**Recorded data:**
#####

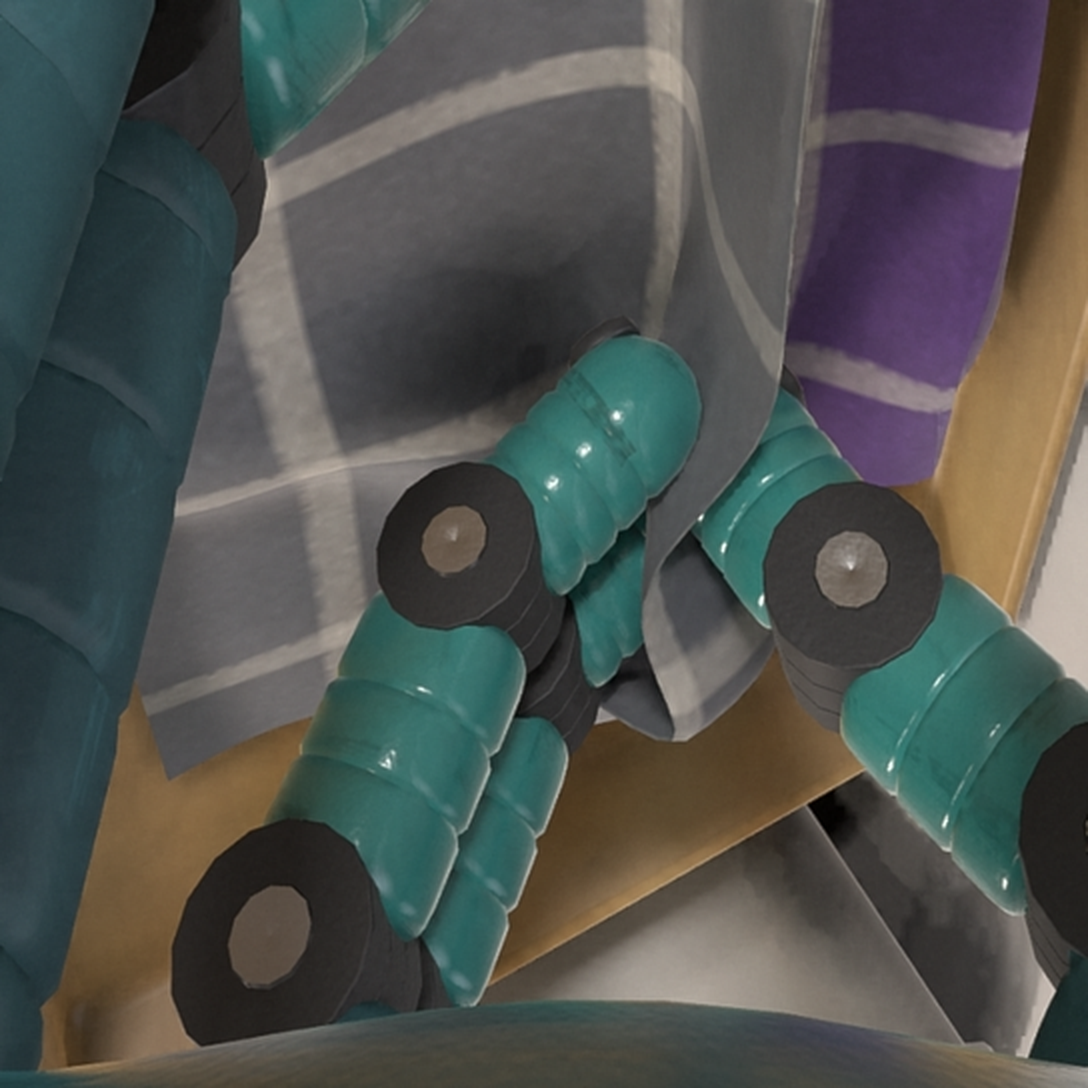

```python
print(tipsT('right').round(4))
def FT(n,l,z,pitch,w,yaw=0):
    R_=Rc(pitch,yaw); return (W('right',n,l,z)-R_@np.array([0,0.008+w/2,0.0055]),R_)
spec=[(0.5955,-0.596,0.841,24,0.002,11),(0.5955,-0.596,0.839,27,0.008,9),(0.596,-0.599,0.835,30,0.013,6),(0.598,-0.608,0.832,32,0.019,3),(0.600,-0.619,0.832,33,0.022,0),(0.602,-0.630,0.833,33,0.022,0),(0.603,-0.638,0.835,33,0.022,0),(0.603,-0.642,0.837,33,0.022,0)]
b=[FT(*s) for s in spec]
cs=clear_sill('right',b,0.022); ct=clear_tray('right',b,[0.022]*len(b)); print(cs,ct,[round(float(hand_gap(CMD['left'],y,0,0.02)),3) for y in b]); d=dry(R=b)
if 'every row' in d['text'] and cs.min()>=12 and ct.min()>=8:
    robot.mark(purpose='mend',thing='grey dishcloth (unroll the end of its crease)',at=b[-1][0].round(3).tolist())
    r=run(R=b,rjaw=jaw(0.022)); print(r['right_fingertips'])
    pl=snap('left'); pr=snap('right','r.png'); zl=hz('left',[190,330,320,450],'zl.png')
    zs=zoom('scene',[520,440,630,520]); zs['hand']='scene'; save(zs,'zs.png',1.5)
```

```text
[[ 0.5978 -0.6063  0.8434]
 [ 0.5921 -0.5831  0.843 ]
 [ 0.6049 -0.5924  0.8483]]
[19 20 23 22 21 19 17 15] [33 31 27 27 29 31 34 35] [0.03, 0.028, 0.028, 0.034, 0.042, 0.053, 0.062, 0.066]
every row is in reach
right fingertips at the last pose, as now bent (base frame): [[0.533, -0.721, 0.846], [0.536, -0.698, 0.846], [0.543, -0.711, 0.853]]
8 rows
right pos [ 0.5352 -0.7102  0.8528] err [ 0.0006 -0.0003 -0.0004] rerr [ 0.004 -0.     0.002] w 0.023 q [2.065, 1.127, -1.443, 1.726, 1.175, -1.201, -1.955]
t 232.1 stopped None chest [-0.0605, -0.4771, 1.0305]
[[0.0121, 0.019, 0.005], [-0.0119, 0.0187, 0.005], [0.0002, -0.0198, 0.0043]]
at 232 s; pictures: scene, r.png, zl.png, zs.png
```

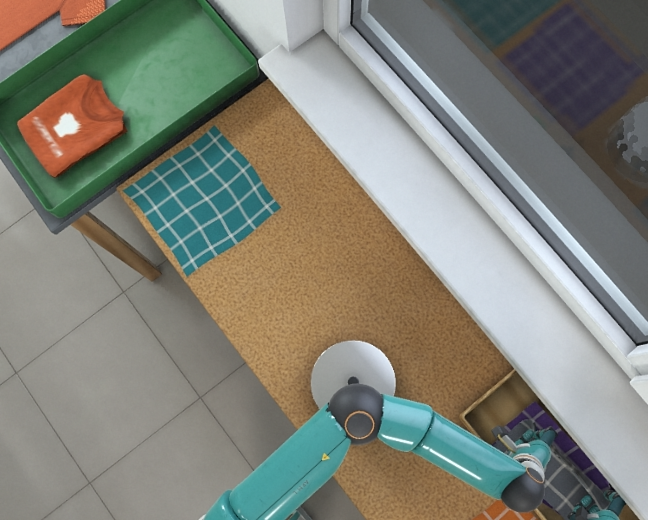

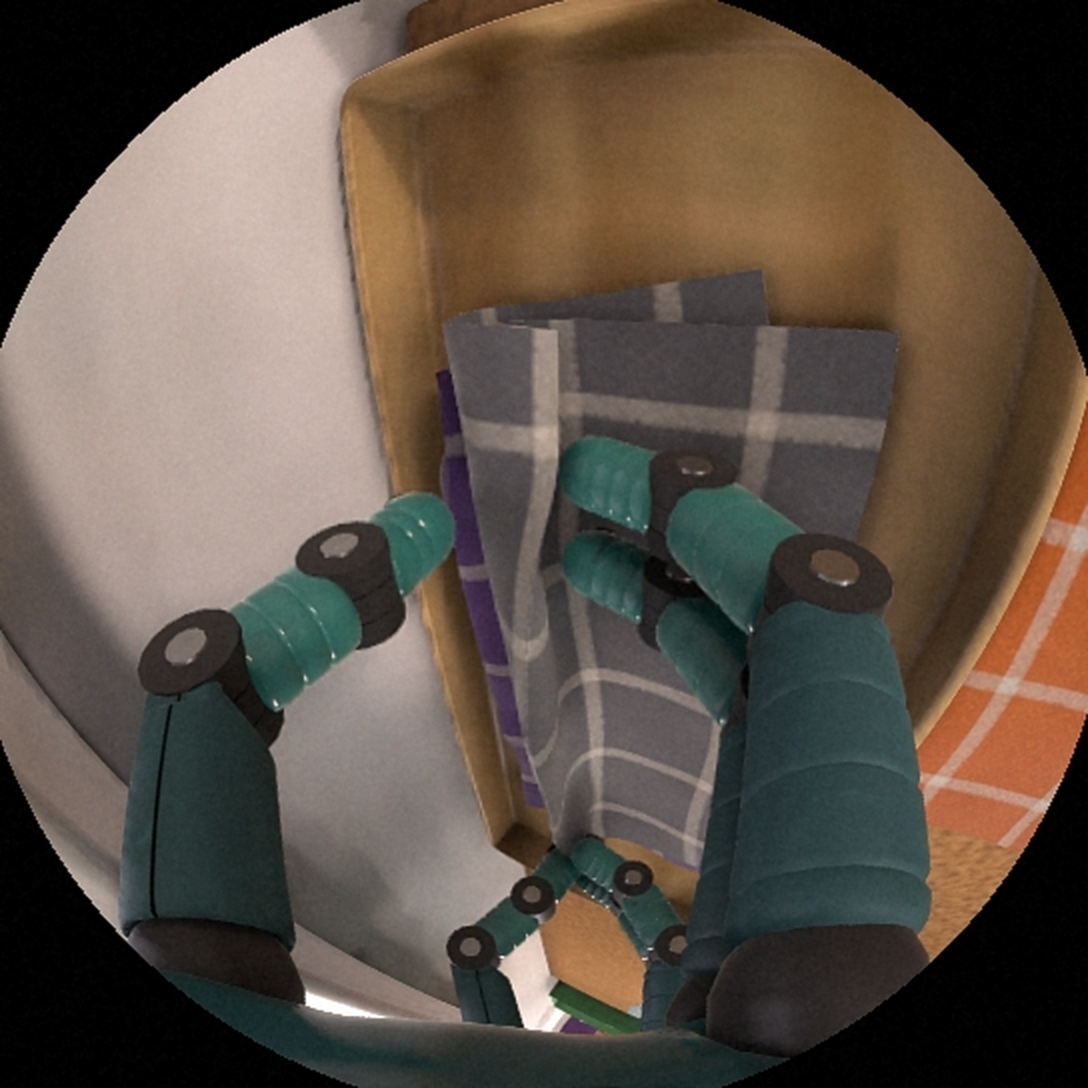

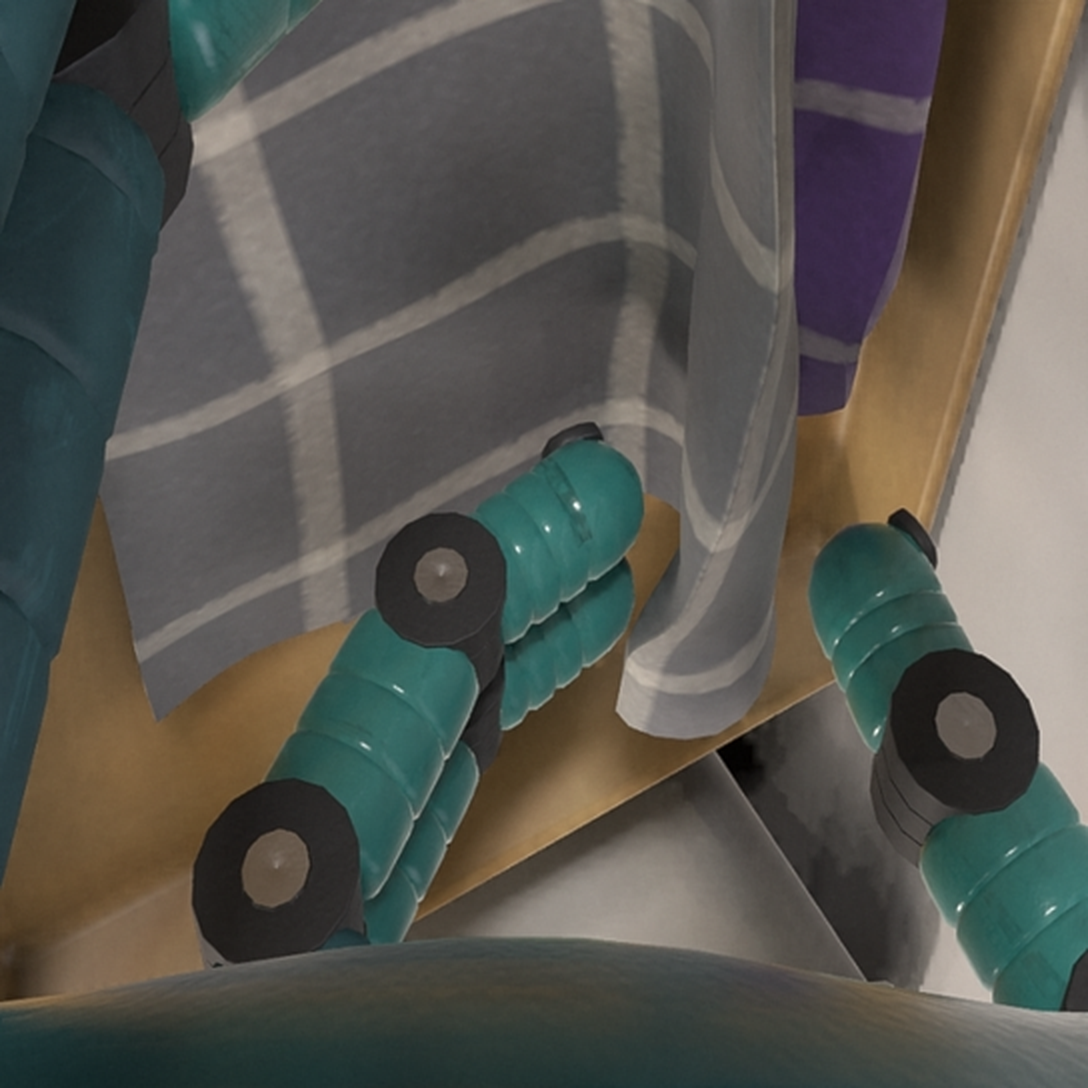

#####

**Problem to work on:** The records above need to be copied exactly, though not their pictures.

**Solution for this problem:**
```python
print(tipsT('right').round(4))
def FT(n,l,z,pitch,w,yaw=0):
    R_=Rc(pitch,yaw); return (W('right',n,l,z)-R_@np.array([0,0.008+w/2,0.0055]),R_)
spec=[(0.5955,-0.596,0.841,24,0.002,11),(0.5955,-0.596,0.839,27,0.008,9),(0.596,-0.599,0.835,30,0.013,6),(0.598,-0.608,0.832,32,0.019,3),(0.600,-0.619,0.832,33,0.022,0),(0.602,-0.630,0.833,33,0.022,0),(0.603,-0.638,0.835,33,0.022,0),(0.603,-0.642,0.837,33,0.022,0)]
b=[FT(*s) for s in spec]
cs=clear_sill('right',b,0.022); ct=clear_tray('right',b,[0.022]*len(b)); print(cs,ct,[round(float(hand_gap(CMD['left'],y,0,0.02)),3) for y in b]); d=dry(R=b)
if 'every row' in d['text'] and cs.min()>=12 and ct.min()>=8:
    robot.mark(purpose='mend',thing='grey dishcloth (unroll the end of its crease)',at=b[-1][0].round(3).tolist())
    r=run(R=b,rjaw=jaw(0.022)); print(r['right_fingertips'])
    pl=snap('left'); pr=snap('right','r.png'); zl=hz('left',[190,330,320,450],'zl.png')
    zs=zoom('scene',[520,440,630,520]); zs['hand']='scene'; save(zs,'zs.png',1.5)
```

```text
[[ 0.5978 -0.6063  0.8434]
 [ 0.5921 -0.5831  0.843 ]
 [ 0.6049 -0.5924  0.8483]]
[19 20 23 22 21 19 17 15] [33 31 27 27 29 31 34 35] [0.03, 0.028, 0.028, 0.034, 0.042, 0.053, 0.062, 0.066]
every row is in reach
right fingertips at the last pose, as now bent (base frame): [[0.533, -0.721, 0.846], [0.536, -0.698, 0.846], [0.543, -0.711, 0.853]]
8 rows
right pos [ 0.5352 -0.7102  0.8528] err [ 0.0006 -0.0003 -0.0004] rerr [ 0.004 -0.     0.002] w 0.023 q [2.065, 1.127, -1.443, 1.726, 1.175, -1.201, -1.955]
t 232.1 stopped None chest [-0.0605, -0.4771, 1.0305]
[[0.0121, 0.019, 0.005], [-0.0119, 0.0187, 0.005], [0.0002, -0.0198, 0.0043]]
at 232 s; pictures: scene, r.png, zl.png, zs.png
```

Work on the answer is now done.